Henricus de Schüttenhofen (en allemand : Heinrich von Schüttenhofen) est un moine cistercien au monastère d’Heiligenkreuz en Basse-Autriche, natif de Schüttenhofen (actuellement Sušice en République tchèque), ayant vécu dans la deuxième moitié du XIIIe siècle.

On ne connaît qu’un seul ouvrage de lui, un bestiaire latin, le Liber de naturis animalium cum moralitatibus, conservé dans quinze manuscrits. Il consiste en un prologue, qui explique les principes de l'ouvrage, et quatre grands chapitres consacrés respectivement à l'homme « à l'intérieur et à l'extérieur » (c'est-à-dire son âme et son corps), aux hommes monstrueux, aux animaux en général et aux animaux décrits en particulier. Conformément à la tradition des bestiaires médiévaux, chaque description débouche sur une moralité. Henricus s'appuie sur des sources bibliques, patristiques et scientifiques, notamment à travers Isidore de Séville, Barthélemy l’Anglais et Thomas de Cantimpré.

Biographie[modifier | modifier le code]

Henricus de Schüttenhofen est un moine cistercien au monastère d’Heiligenkreuz en Basse-Autriche près de Vienne sous le seizième abbé, Ulrich I (1297-1304)[1]. Cette abbaye est fondée en 1133 à l’âge d’or des cisterciens du douzième au treizième siècle.

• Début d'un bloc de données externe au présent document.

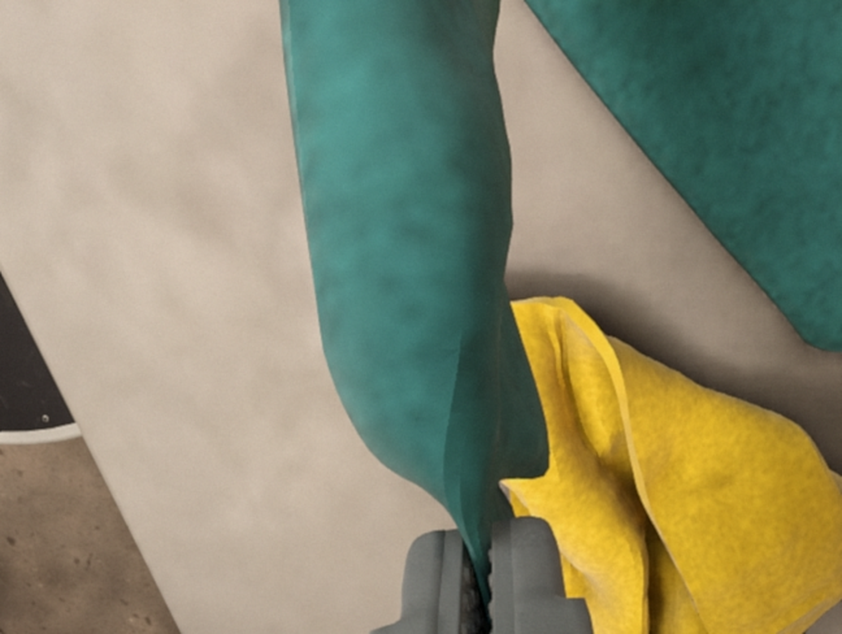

Comme Henricus n’entre pas dans l’ordre des monastères cisterciens dans les alentours de Schüttenhofen, par exemple à Nepomuk et Plass (tous les deux fondés en 1144) ou à Hohenfurt (monastère frère de Wilhering, fondé en 1259), il peut être arrivé à Heiligenkreuz par l’intermédiaire de Goldenkron, un monastère frère des abbayes cisterciennes en Basse-Autriche, fondé en 1263. De plus, les ravages de 1278 ou du début de 1279 après la mort d’Ottokar II de Bohême, protecteur des cisterciens, pourraient avoir précipité le déplacement vers Heiligenkreuz[2].

On ne connaît qu’un seul ouvrage de Henricus de Schüttenhofen, un bestiaire encyclopédique moralisé latin, le Liber de naturis animalium cum moralitatibus[3]. Cet ouvrage est connu sous plusieurs titres : Liber de naturis animalium cum moralitatibus, Summa naturalium cum moralitatibus, Naturalia per modum alphabeti, Proprietates animalium cum moralitatibus secundum ordinem alphabeti[4]. Jusqu’à maintenant, il est attesté dans quinze manuscrits[5].

Néanmoins, l'attribution de cet ouvrage n’est pas certaine, car Henricus n’est mentionné que dans un seul manuscrit, le plus ancien et le meilleur, celui de Vienne (Wien, Österreichische Nationalbibliothek, 1599, daté 1299, f. 1-155v) : « Qui scripsit, scripsit, quod Heinricus sibi dixit »[6].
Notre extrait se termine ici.